И в мокром дождевике я распоряжаюсь выгрузкой палаток, постелей, походной плиты, провианта для лошадей, мяса на потребу людям и собакам — до свежины. Отряжаю за валежником двух негров и, пока разбивают и окапывают большую палатку, ставим с ними малую кухонную, разжигаем плиту, варим ужин. Вон и лошади показались на том берегу. Я кричу сквозь дождь на третьего негра, паренька, который пытается кнутом загнать лошадей в воду, и опять моя рука берет поводья, и ничем больше, как голосом и стариковской рукой, я свожу их с обрыва, веду через реку (видны лишь плывущие рядом с лодкой головы, и точно впрямь эта слабосильная рука одна их держит над водой) и вывожу на берег.

Ужин готов. Выпиваю свою стопку разбавленного виски. Снимаем шапки, и, стоя под тентом в взмешенной ногами грязи, я говорю молитву над ломтями жареной свинины, комоватыми лепешками, консервированными бобами, патокой и кофе, над жестяными тарелками и кружками — над домашней, привезенной едой, — и мы надеваем шапки и приступаем.

— Выедай, ребята, дочиста, — поощряю я. — Чтоб утром кончить все привезенное мясо.
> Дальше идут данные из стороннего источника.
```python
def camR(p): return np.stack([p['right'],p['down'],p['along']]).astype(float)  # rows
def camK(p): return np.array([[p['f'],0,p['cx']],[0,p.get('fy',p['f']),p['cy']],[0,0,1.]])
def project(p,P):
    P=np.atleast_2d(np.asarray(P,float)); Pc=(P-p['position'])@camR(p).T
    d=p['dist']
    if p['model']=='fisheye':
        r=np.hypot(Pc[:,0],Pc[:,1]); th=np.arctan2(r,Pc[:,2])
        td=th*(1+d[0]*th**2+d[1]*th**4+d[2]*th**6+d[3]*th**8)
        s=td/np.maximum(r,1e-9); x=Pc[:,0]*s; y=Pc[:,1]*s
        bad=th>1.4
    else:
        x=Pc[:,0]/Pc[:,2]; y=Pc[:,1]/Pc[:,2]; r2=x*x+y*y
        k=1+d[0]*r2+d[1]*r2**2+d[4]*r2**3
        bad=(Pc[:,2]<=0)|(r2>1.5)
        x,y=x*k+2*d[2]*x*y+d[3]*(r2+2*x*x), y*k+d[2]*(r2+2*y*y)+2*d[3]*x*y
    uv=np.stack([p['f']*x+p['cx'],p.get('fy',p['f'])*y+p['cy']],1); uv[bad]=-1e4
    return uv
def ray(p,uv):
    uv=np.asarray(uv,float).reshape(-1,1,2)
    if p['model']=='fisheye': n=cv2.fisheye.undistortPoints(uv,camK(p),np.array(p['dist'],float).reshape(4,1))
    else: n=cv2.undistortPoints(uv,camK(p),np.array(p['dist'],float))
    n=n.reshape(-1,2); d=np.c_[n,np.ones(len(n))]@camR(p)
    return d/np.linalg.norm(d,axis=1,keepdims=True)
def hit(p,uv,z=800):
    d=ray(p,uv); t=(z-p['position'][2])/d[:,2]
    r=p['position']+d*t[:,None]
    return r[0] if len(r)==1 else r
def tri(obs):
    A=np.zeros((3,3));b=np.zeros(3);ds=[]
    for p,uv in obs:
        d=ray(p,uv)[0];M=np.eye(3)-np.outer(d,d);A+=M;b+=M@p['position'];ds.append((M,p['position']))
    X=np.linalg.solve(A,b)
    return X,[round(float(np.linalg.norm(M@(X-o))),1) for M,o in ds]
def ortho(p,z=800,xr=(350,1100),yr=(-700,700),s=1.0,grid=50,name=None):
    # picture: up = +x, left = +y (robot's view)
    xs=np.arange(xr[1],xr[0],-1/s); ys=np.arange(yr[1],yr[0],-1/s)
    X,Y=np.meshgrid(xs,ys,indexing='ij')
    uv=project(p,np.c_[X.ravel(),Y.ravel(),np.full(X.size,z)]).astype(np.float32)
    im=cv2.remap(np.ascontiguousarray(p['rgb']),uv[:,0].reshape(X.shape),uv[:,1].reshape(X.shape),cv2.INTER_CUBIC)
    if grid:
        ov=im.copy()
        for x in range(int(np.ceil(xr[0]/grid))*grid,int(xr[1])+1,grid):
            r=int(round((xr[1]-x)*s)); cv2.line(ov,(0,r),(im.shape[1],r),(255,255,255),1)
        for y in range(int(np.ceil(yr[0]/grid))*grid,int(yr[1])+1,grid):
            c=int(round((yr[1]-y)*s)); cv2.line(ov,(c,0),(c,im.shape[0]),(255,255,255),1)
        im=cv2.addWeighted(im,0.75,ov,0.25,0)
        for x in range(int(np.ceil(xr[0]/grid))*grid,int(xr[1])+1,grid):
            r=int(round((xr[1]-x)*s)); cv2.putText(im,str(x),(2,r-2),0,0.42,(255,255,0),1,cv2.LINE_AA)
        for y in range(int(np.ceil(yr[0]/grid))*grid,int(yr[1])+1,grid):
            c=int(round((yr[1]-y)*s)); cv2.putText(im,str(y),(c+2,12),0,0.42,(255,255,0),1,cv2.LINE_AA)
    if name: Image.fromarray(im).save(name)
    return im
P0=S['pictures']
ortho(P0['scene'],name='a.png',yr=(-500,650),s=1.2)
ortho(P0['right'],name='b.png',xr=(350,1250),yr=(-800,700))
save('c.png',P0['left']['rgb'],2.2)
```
Веселей тогда пойдет охота. Я начинал семьдесят лет назад, охотился со старым генералом Компсоном, майором де Спейном, с дедом Роса, отцом Уолтера, дедом Легейта (и с Буном Хоггейбеком — тем самым сорокалетним подростком, что голыми руками и складным ножом взял беспалого старого громадину — медведя). Мы привозили в лагерь свиной бок да четверть говяжьей туши — больше домашнего мяса майор де Спейн не допускал. Причем не в первый ужин и завтрак их съедали, а берегли к концу охоты, когда с души станет воротить от оленины и медвежатины.

— Я думал, дядя Айк сейчас скажет, что мясо то брали для собак, — говорит Вилли Легейт. — Но это я спутал. Когда собакам приедались оленьи потроха, их потчевали индюшатиной.

— Тогда дичи хватало, — говорит молодой Уолтер Юэлл.

— Притом и оленух разрешалось стрелять, — добавляет Вилли.

— Дичь и сейчас еще не перевелась, — говорю я. — Хороший охотник добудет. И не станет губить самок, раз закон не велит. Об этом надо помнить. И помнить, почему пришлось в конце концов ввести законы об охране дичи.

— Это камешек в наш с Уолтером и Вилли огород, — говорит Рос Эдмондс.

— Оно ко всем относится, — говорю я. — Человека создали и дали ему мир — живи, землю — ходи по ней, Большой Лес дали с деревьями, водами и зверьем. Я думаю, сам бы Создатель не прочь жить в этом мире, будь он на месте человека. И может, от начала в человека не вложено было азарта к истреблению дичи. Но, думается, бог провидел, что азарт придет, что человек сам разазартится, поскольку людям далеко еще до ангелов. Предвидел, думается, что они станут преследовать и убивать дичь. И сказал — что ж, так тому и быть. И чем кончится, даже предвидел. Но сказал: «Я предоставлю человеку выбор, дам ему — помимо жажды преследовать и способности убивать, — дам и ему предвидеть, чем кончится дело. Предостерегу его, что, обративши в пустыню лес и поле и выбив все зверье, он тем себя и обвинит сам, и осудит, и сам покарает». Спать пора, — заключаю я и наказываю молодому Эшу: — Завтрак в четыре. К рассвету стрелки должны уже добыть свежее мясо.